Anyone who wants to credibly transfer a historical play to the present had better be radical, director Theu Boermans must have thought. And anyone who has seen his adaptation of Nikolai Gogol's The Revisor at the National Theatre cannot help but agree with him. With references to asylum seekers, cubicle snoopers, data espionage and subsidy fraud, the play seems written yesterday. Yet Boermans stays true to the essence of the 19e century original. Like Gogol, he ridicules everything and everyone: the civil service, corruption, the church, but also pompous stage managers and even his own successful musical Soldier of Orange.
'Everyone got by on it, and me most of all!' the tsar is reported to have said, chuckling, after the premiere of The Revisor in 1836. But Gogol did not just mock the corrupt Petersburg bureaucracy. Above all, he showed that the flesh in every person is weak if the temptation is great enough. And temptations are of all times.
The story
In a small town in the Dutch countryside, the town council manages its own affairs superbly, until the arrival of a state inspector (a 'revisor') is announced. Panicking, the administrators mistakenly mistake a random stranger for the revisor and pamper him. When the visitor, played with great flair by Joris Smit, understands the fork in the road, he grows into his role and unscrupulously indulges in flattery, bribery, dinner parties and the love of the mayor's daughter.
Actor plays actor
Boermans has added extra layers in his adaptation for the Nationale Toneel. For instance, the so-called revisor is in reality not a simple office worker, as in Gogol's case, but a playwright called Olaf de Heer. Who elaborates on the true arts as a counterpoint to the earthly, but also uses his theatrical talents to cheat with increasing conviction. This goes so far that he claims to have written Kluun's books and the musical Soldier of Orange, under a pseudonym. Finally, he gives meaning to the surname "De Heer" when, singing musical-style, he plays the swinging Messiah in the midst of his admirers.
Cuddle asylum seeker
A second adaptation concerns De Heer's travelling servant. In Boerman's case, he became the asylum seeker Osman (a sometimes touching, sometimes hilarious Mark Rietman). Osman worked on a theatre project: forty real asylum seekers on a turntable for six hours ('as a metaphor for the mill they end up in'). Until De Heer gambled away his grant money even before the premiere. Osman becomes the cuddly asylum seeker in the town that absolutely does not want an AZC. He actually wants to return to Damascus, but finds a connection with the mayor's childlike eldest daughter, a subdued role by Hannah Hoekstra. An interest in each other's faith brings the two together.
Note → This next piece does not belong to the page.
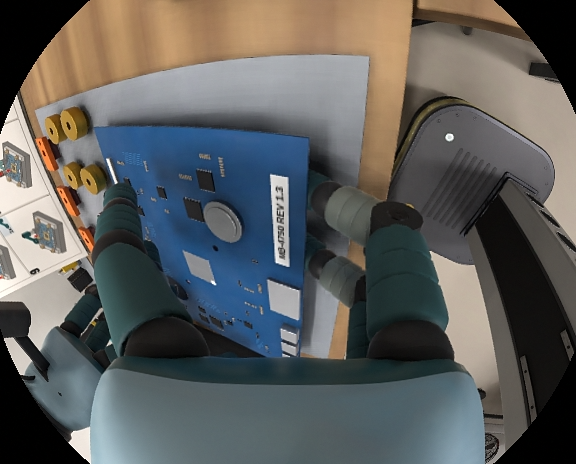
Playing right through the story is the amateur musical Noah's Ark, for which the town is rehearsing. Instead, with Boermansian spectacle, the animal kingdom crawls grunting and strutting around a makeshift Mount Ararat, when an intercepted email from the auditor makes it clear to the press that they have all been swindled.
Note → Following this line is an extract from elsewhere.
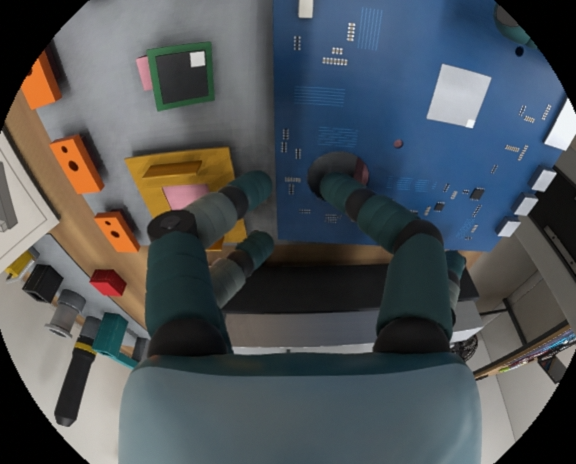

Much of the National Theatre's ensemble gets a chance to indulge in this comedy. Smit gets excellent performances from Stefan de Walle as the paternal yet vicious mayor and Antoinette Jelgersma as the mayor's wife competing with her jilted daughter (Diewertje Dir) for the favour and desire of the auditor. Also strong are Dries Vanhegen and Betty Schuurman as bickering aldermen of PVV and PvdA.
Southern accent
Point of doubt is the accent with which the actors speak. In a interview in door-to-door newspaper De Posthoorn (page 17) actress Betty Schuurman said it would be lame to speak Limburgish. Therefore, it had to be a Drenthe accent. Somewhere in the try-outs, that Drents accent apparently still fell in favour of a more southern sound. 'Oh Chod,' cries the mayor when he hears the arrival of the reviser. One wonders if that adds anything to the performance. Against a laugh-out-loud moment at the beginning, there are many where intelligibility is at stake. At the back of the auditorium, the actors are often hard to follow when they speak interchangeably with accents. And the underlying message that power corrupts, always and everywhere, is weakened by a pointing finger south.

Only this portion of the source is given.